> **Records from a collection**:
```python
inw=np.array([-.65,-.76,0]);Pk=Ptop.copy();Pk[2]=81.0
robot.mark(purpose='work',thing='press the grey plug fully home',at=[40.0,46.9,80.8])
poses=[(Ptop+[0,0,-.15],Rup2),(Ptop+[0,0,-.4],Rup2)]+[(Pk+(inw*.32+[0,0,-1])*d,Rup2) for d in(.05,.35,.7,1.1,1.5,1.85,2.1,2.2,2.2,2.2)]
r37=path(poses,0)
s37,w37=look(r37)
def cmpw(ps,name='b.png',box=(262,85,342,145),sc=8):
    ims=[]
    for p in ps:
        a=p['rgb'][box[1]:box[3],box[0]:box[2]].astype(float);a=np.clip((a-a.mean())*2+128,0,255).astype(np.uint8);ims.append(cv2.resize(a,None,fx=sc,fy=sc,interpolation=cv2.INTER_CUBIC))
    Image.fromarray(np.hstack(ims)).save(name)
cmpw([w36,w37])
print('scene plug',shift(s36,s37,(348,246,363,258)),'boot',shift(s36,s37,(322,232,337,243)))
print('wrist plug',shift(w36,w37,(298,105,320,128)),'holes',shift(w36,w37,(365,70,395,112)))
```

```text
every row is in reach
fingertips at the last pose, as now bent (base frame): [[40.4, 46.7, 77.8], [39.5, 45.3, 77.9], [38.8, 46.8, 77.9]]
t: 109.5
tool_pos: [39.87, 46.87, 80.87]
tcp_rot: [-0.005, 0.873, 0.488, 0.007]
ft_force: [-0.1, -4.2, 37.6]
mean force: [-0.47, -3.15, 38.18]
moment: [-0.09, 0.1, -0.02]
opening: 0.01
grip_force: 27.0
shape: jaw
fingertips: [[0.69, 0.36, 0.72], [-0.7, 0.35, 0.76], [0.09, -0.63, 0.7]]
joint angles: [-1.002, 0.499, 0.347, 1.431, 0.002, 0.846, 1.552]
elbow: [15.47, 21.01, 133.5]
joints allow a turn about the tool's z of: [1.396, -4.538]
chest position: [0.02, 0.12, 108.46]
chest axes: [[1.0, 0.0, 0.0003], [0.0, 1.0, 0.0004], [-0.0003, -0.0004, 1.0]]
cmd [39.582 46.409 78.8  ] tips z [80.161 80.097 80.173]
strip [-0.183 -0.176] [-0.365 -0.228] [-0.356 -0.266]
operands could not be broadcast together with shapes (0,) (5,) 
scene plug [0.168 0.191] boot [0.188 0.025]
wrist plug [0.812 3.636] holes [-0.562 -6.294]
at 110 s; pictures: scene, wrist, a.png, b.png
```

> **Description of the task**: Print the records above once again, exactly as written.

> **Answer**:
```python
inw=np.array([-.65,-.76,0]);Pk=Ptop.copy();Pk[2]=81.0
robot.mark(purpose='work',thing='press the grey plug fully home',at=[40.0,46.9,80.8])
poses=[(Ptop+[0,0,-.15],Rup2),(Ptop+[0,0,-.4],Rup2)]+[(Pk+(inw*.32+[0,0,-1])*d,Rup2) for d in(.05,.35,.7,1.1,1.5,1.85,2.1,2.2,2.2,2.2)]
r37=path(poses,0)
s37,w37=look(r37)
def cmpw(ps,name='b.png',box=(262,85,342,145),sc=8):
    ims=[]
    for p in ps:
        a=p['rgb'][box[1]:box[3],box[0]:box[2]].astype(float);a=np.clip((a-a.mean())*2+128,0,255).astype(np.uint8);ims.append(cv2.resize(a,None,fx=sc,fy=sc,interpolation=cv2.INTER_CUBIC))
    Image.fromarray(np.hstack(ims)).save(name)
cmpw([w36,w37])
print('scene plug',shift(s36,s37,(348,246,363,258)),'boot',shift(s36,s37,(322,232,337,243)))
print('wrist plug',shift(w36,w37,(298,105,320,128)),'holes',shift(w36,w37,(365,70,395,112)))
```

```text
every row is in reach
fingertips at the last pose, as now bent (base frame): [[40.4, 46.7, 77.8], [39.5, 45.3, 77.9], [38.8, 46.8, 77.9]]
t: 109.5
tool_pos: [39.87, 46.87, 80.87]
tcp_rot: [-0.005, 0.873, 0.488, 0.007]
ft_force: [-0.1, -4.2, 37.6]
mean force: [-0.47, -3.15, 38.18]
moment: [-0.09, 0.1, -0.02]
opening: 0.01
grip_force: 27.0
shape: jaw
fingertips: [[0.69, 0.36, 0.72], [-0.7, 0.35, 0.76], [0.09, -0.63, 0.7]]
joint angles: [-1.002, 0.499, 0.347, 1.431, 0.002, 0.846, 1.552]
elbow: [15.47, 21.01, 133.5]
joints allow a turn about the tool's z of: [1.396, -4.538]
chest position: [0.02, 0.12, 108.46]
chest axes: [[1.0, 0.0, 0.0003], [0.0, 1.0, 0.0004], [-0.0003, -0.0004, 1.0]]
cmd [39.582 46.409 78.8  ] tips z [80.161 80.097 80.173]
strip [-0.183 -0.176] [-0.365 -0.228] [-0.356 -0.266]
operands could not be broadcast together with shapes (0,) (5,) 
scene plug [0.168 0.191] boot [0.188 0.025]
wrist plug [0.812 3.636] holes [-0.562 -6.294]
at 110 s; pictures: scene, wrist, a.png, b.png
```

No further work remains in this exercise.